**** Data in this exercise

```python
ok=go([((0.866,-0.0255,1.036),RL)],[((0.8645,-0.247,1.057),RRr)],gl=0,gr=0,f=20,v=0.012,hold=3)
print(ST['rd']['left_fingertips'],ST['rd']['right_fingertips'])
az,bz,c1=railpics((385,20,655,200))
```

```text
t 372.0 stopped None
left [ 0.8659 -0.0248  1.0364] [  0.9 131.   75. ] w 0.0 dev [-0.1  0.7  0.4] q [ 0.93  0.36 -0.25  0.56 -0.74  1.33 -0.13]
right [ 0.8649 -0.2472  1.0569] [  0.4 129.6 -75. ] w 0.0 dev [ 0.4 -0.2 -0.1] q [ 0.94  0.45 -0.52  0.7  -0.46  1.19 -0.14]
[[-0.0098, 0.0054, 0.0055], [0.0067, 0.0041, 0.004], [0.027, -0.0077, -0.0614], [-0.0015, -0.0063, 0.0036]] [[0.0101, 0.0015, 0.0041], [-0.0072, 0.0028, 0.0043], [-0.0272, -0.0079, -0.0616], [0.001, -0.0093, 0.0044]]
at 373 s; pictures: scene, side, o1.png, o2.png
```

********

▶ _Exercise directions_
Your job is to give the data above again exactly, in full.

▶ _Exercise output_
```python
ok=go([((0.866,-0.0255,1.036),RL)],[((0.8645,-0.247,1.057),RRr)],gl=0,gr=0,f=20,v=0.012,hold=3)
print(ST['rd']['left_fingertips'],ST['rd']['right_fingertips'])
az,bz,c1=railpics((385,20,655,200))
```

```text
t 372.0 stopped None
left [ 0.8659 -0.0248  1.0364] [  0.9 131.   75. ] w 0.0 dev [-0.1  0.7  0.4] q [ 0.93  0.36 -0.25  0.56 -0.74  1.33 -0.13]
right [ 0.8649 -0.2472  1.0569] [  0.4 129.6 -75. ] w 0.0 dev [ 0.4 -0.2 -0.1] q [ 0.94  0.45 -0.52  0.7  -0.46  1.19 -0.14]
[[-0.0098, 0.0054, 0.0055], [0.0067, 0.0041, 0.004], [0.027, -0.0077, -0.0614], [-0.0015, -0.0063, 0.0036]] [[0.0101, 0.0015, 0.0041], [-0.0072, 0.0028, 0.0043], [-0.0272, -0.0079, -0.0616], [0.001, -0.0093, 0.0044]]
at 373 s; pictures: scene, side, o1.png, o2.png
```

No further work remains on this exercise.